С другой стороны, на удивление большое число террористов осталось в России после прихода к власти большевиков и участвовало в ленинской политике «красного террора». Многим профессиональным экстремистам, чьим главным занятием до 1917 года было «кровопускание», революция предоставила возможность вернуться из мест заключения или из-за границы и заняться привычным делом. Они шли на работу в органы государственного терроризма, такие, как губернские и областные отделения ЧК, руководимой в то время «железным Феликсом» — Дзержинским, которого, согласно имеющимся сведениям, за десять лет до этого лечили от психического заболевания, называемого «циркулярным психозом». Два его заместителя, Мартин Лацис и Михаил Кедров, в прошлом были замешаны в экстремистских действиях(11). Бывшие террористы также входили в революционные трибуналы, а после 1922 года работали в органах ГПУ (Государственное политическое управление). Большевики были не единственными бывшими террористами, проводившими политику советского красного террора. Другие социал-демократы, максималисты, левые эсеры и анархисты, по-прежнему считая всех революционеров частью общего фронта, охотно предлагали свои услуги советским репрессивным органам(12).
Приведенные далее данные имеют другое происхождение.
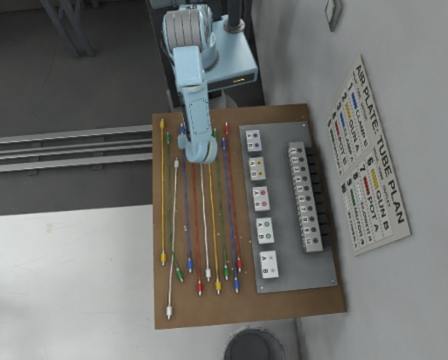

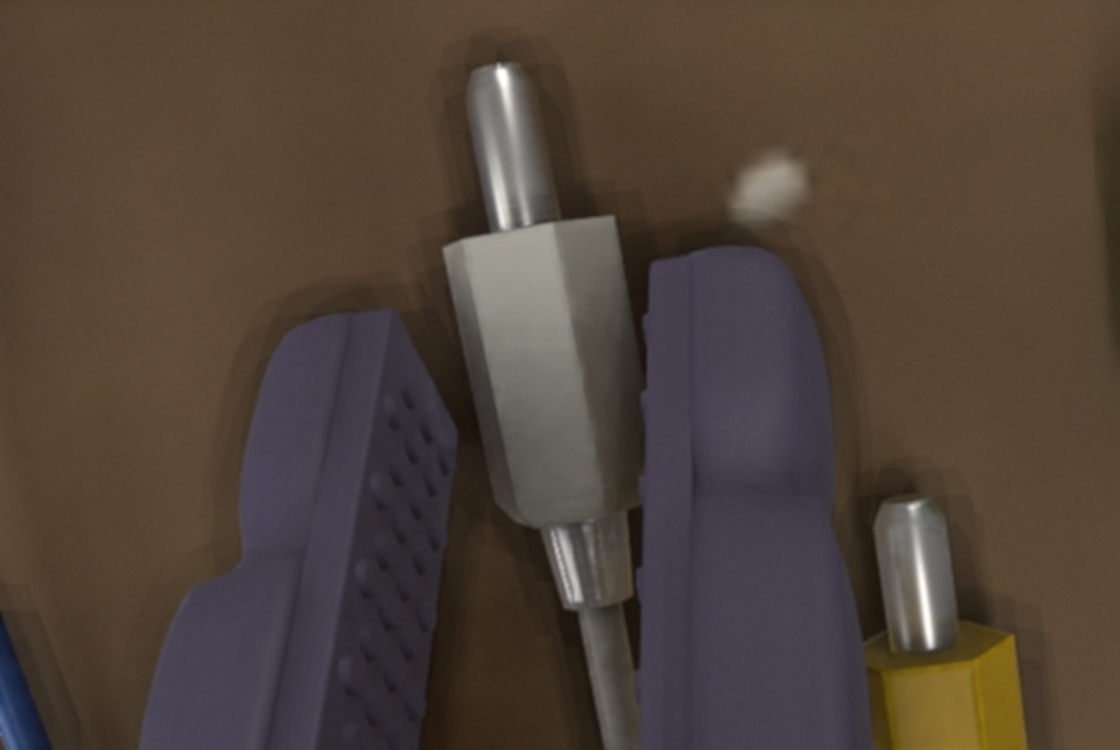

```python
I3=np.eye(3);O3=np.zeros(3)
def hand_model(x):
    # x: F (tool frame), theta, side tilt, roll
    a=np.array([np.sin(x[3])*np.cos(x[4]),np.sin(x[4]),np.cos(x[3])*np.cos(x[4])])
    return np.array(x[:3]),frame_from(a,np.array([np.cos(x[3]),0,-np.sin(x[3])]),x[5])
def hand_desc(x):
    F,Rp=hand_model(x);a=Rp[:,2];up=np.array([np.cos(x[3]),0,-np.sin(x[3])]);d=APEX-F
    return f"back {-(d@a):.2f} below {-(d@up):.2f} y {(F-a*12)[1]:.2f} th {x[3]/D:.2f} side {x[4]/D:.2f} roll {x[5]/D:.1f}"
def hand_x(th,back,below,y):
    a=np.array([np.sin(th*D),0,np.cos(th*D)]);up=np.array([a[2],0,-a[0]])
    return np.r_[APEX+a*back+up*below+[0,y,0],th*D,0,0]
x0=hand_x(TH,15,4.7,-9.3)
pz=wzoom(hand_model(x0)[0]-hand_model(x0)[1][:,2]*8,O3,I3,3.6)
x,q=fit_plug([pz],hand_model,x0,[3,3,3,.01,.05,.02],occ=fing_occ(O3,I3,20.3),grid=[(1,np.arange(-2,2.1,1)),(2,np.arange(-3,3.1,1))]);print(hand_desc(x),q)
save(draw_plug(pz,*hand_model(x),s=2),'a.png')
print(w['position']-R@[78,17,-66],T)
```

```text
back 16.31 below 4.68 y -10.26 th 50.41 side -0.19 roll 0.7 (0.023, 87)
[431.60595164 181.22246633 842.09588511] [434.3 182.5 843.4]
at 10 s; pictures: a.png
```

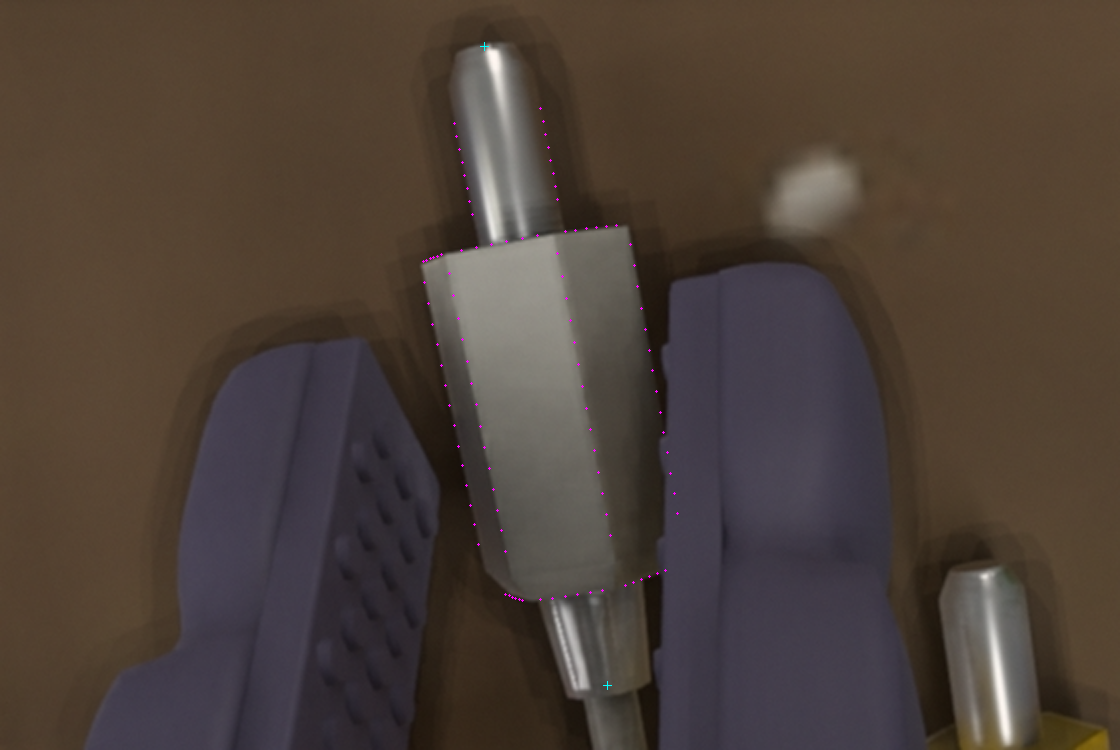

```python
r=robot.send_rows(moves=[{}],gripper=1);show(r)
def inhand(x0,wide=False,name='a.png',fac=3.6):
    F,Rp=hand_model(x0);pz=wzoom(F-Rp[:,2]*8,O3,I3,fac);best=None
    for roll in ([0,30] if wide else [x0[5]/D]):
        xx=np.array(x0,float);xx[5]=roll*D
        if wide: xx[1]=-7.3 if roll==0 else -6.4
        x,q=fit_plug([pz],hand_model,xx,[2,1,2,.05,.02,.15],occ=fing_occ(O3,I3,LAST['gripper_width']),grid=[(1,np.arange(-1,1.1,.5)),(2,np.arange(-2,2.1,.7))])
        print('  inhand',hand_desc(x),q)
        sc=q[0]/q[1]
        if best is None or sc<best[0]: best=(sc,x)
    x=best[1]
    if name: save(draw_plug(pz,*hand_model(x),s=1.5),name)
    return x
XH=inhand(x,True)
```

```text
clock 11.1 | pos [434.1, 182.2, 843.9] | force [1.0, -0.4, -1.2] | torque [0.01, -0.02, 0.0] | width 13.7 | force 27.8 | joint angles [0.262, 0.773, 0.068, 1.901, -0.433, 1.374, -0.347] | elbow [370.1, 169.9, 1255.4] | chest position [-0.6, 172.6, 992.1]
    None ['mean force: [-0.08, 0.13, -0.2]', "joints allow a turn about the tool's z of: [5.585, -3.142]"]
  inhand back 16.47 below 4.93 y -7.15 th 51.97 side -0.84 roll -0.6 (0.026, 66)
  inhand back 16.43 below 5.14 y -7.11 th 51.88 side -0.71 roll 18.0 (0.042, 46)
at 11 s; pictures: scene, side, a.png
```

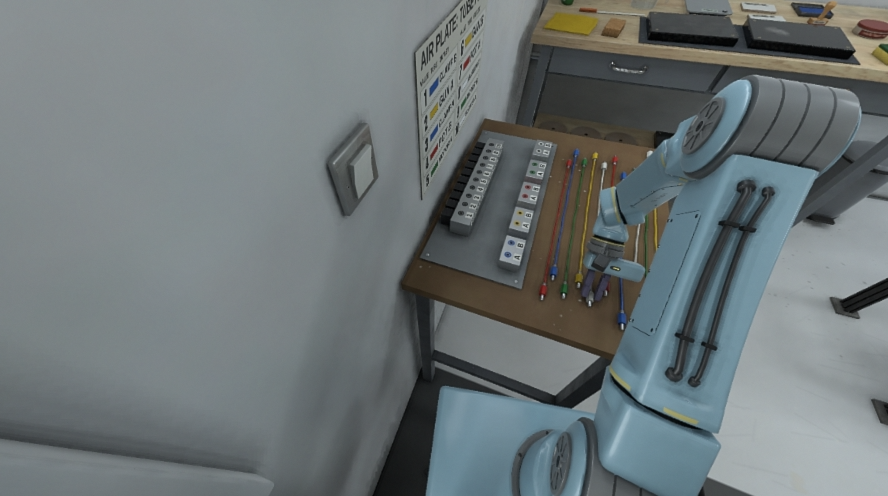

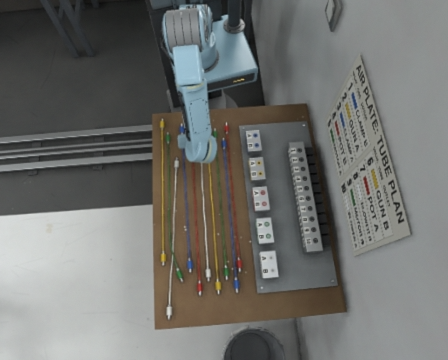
Советский режим был действительно наследником террористической патологии. Именно на Урале, где в 1905 году террористическая деятельность большевиков была особенно интенсивной, после 1917 года последователи Ленина смогли наиболее успешно сорганизовать свои старые боевые кадры(13). Нескольким боевикам, доказавшим свою верность и усердие во время большевистских экспроприации в регионе во время первой русской революции, теперь давались наиважнейшие для молодого советского руководства задания. А. Мясников, который заболел психической болезнью во время заключения в каторжной тюрьме (куда попал за свои боевые действия в 1905–1907 годах), в 1918 году стал членом ЧК и в июне того же года лично руководил убийством великого князя Михаила Александровича Романова(11). Бывший боевик Константин Мячин (В.В. Яковлев) сопровождал семью Николая II из Тобольска в Екатеринбург, где Романовы и были убиты по приказу Москвы(15). Петр Ермаков, тоже боевик времен первой русской революции, был одним из трех палачей, расстрелявших 16 июля 1918 года Николая II, его жену Александру, их пятерых детей, камердинера, повара, горничную и Евгения Боткина — семейного врача. Ермаков, фанатик-революционер, потом рассказывал, что он убил царицу, доктора Боткина и повара из собственного маузера(16). Сейчас точно установлено, что секретный приказ об убийстве императорской семьи в Екатеринбурге был отдан Лениным, главой Совнаркома, и Свердловым, председателем Центрального исполнительного комитета. Как мы знаем, при царском режиме Ленин был сторонником боевой деятельности большевиков, а Свердлов сам принимал в ней активное участие.